Doações com cláusulas de incomunicabilidade, impenhorabilidade e inalienabilidade

Uma medida mais ampla é a doação de bens gravada com as cláusulas restritivas, isto é, incomunicabilidade, impenhorabilidade e inalienabilidade. O empreendedor que sabe que tem um risco elevado de perder seu patrimônio pessoal para os credores da sua empresa pode doá-lo para terceiros, especialmente seus herdeiros, antecipando a sua sucessão. Mesmo com as precauções citadas acima (ausência de subcapitalização da empresa, de confusão patrimonial e de mau uso da personalidade jurídica), o empreendedor normalmente “sabe” se corre o risco real de perder o seu patrimônio pessoal para as dívidas da sua empresa. Nessa situação, a doação com as cláusulas restritivas pode ser a medida adequada (lembrando-se que, em caso de quebra, o investimento feito pelo empreendedor irá se perder).

A incomunicabilidade é a cláusula pela qual o bem doado fica impedido de ser transferido no futuro para o cônjuge do donatário (quem recebe a doação). O objetivo é que o bem fique na família do doador. A impenhorabilidade é a cláusula pela qual o bem doado fica a salvo de penhora por parte de eventuais credores do donatário.

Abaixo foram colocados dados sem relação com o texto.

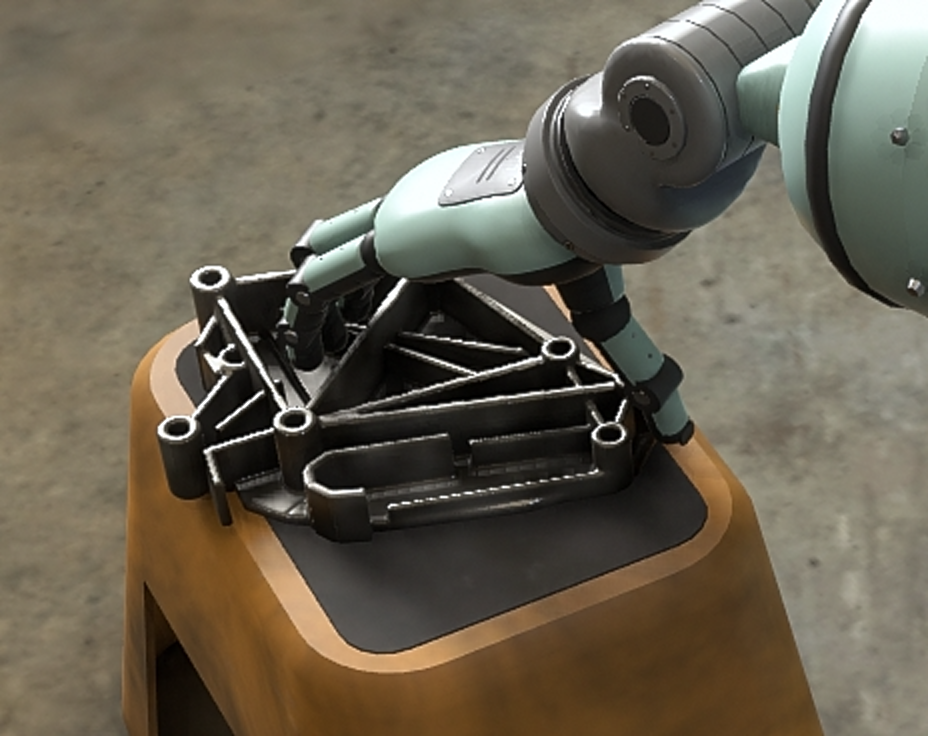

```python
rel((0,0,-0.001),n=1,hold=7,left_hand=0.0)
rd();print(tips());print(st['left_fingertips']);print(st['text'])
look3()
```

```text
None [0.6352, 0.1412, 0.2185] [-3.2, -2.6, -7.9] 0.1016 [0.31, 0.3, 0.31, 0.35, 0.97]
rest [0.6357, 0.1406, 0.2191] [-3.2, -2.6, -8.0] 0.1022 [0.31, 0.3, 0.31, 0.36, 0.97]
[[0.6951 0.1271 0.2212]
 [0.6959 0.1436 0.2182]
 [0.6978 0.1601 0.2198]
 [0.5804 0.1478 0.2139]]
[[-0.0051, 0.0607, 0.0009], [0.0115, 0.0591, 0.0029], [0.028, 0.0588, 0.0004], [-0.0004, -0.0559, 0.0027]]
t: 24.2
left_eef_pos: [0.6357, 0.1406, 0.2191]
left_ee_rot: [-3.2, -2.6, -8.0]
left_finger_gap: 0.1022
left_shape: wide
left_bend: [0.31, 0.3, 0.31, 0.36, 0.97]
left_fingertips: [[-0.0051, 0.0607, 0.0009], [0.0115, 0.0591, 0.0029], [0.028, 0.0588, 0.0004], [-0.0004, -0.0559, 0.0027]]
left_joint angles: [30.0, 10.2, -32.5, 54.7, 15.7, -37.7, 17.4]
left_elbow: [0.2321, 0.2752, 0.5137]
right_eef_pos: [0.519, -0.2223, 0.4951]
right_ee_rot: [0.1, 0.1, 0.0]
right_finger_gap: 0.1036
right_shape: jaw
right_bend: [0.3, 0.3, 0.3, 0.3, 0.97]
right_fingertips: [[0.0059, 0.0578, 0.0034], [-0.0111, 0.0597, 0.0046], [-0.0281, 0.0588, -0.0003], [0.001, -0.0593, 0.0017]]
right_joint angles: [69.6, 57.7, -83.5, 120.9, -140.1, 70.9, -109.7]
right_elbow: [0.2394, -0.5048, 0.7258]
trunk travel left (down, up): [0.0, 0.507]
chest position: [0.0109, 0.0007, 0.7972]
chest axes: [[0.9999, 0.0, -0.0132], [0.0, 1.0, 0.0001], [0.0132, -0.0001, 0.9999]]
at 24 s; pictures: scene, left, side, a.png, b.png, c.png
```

Muito embora, seguindo a mesma tendência da jurisprudência da pessoa jurídica, os juízes e tribunais brasileiros vêm decidindo pela sua ineficácia em relação aos créditos privilegiados (contra o donatário, e não o doador). E a inalienabilidade é a cláusula pela qual o bem doado não pode ser vendido. Geralmente limitada a um certo período de tempo, como, por exemplo, o tempo de vida do doador, é muitas vezes adotada como um reforço da impenhorabilidade contra os citados créditos privilegiados, uma vez que a jurisprudência reconhece que um bem inalienável não pode ser penhorado.

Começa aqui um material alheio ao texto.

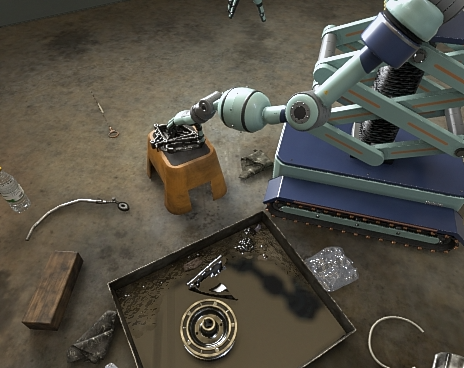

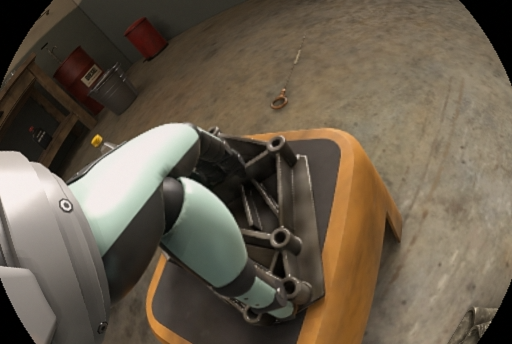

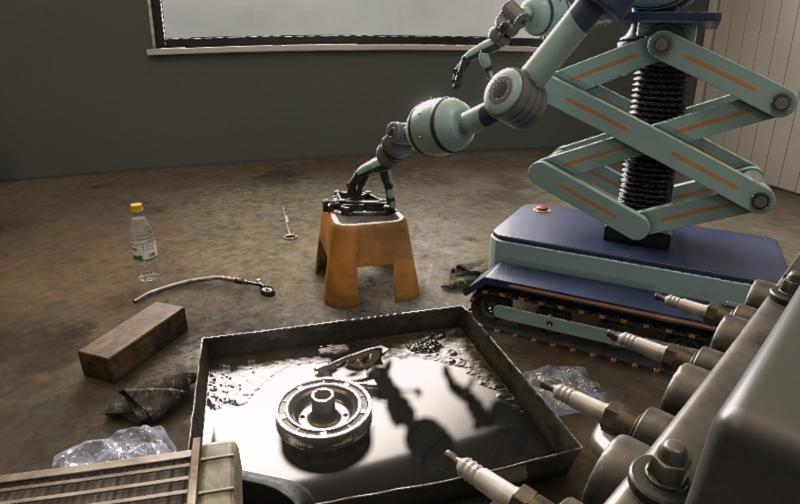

Contudo, a doação não pode ser feita em fraude contra credores, ou seja, quando o doador já tem uma dívida em seu nome. De modo contrário, o credor poderá ingressar com uma ação judicial denominada pauliana, com o objetivo de obter a anulação da doação e reaver o bem no patrimônio do donatário. O prazo decadencial da ação pauliana é de 4 anos, a contar da doação.

E a doação também não pode ser feita em fraude à execução, isto é, quando o doador tem contra si processo judicial. Se feita em fraude à execução, o juiz poderá considerar a doação ineficaz em relação ao credor e penhorar o bem no patrimônio do donatário. Diferentemente da fraude contra credores, a fraude à execução não está sujeita a prazo decadencial, podendo o juiz reconhecê-la a qualquer momento no processo. E ela pode inclusive trazer consequências penais para o doador.

Doações para entidades fiduciárias no exterior

Alternativamente à doação de bens a herdeiros, o empreendedor pode fazer uso de entidades legais fiduciárias no exterior, como trusts e fundações privadas. Geralmente destinados a gerenciar recursos financeiros em favor de seus beneficiários, as entidades fiduciárias costumam ser uma alternativa adequada quando a doação para pessoas naturais não for desejável por qualquer motivo ou que se trate de recursos financeiros que devam ser mantidos sob gestão profissional de um banco ou gestora de investimentos independente.

Essa é naturalmente uma alternativa que faz sentido para empreendedores que têm bens no exterior e não têm dificuldades em administrar essas entidades legais no dia a dia.

As mesmas observações feitas em relação à fraude contra credores e à fraude à execução acima aplicam-se às doações para as entidades fiduciárias estrangeiras, além da ressalva de que o empreendedor deve cumprir todas as obrigações fiscais e cambiais correspondentes.

Outros bens impenhoráveis

O empreendedor pode ainda fazer uso dos planos de previdência privada. Os recursos mantidos nesses planos podem não trazer altas rentabilidades financeiras, mas gozam de impenhorabilidade, que vem sendo confirmada pelo Superior Tribunal de Justiça – STJ, além de não precisarem ser partilhados por meio de inventário no caso de falecimento do seu titular. É comum assim que sirvam como uma reserva do empreendedor para a situação de quebra, servindo também para que os seus dependentes façam frente a despesas após o seu falecimento.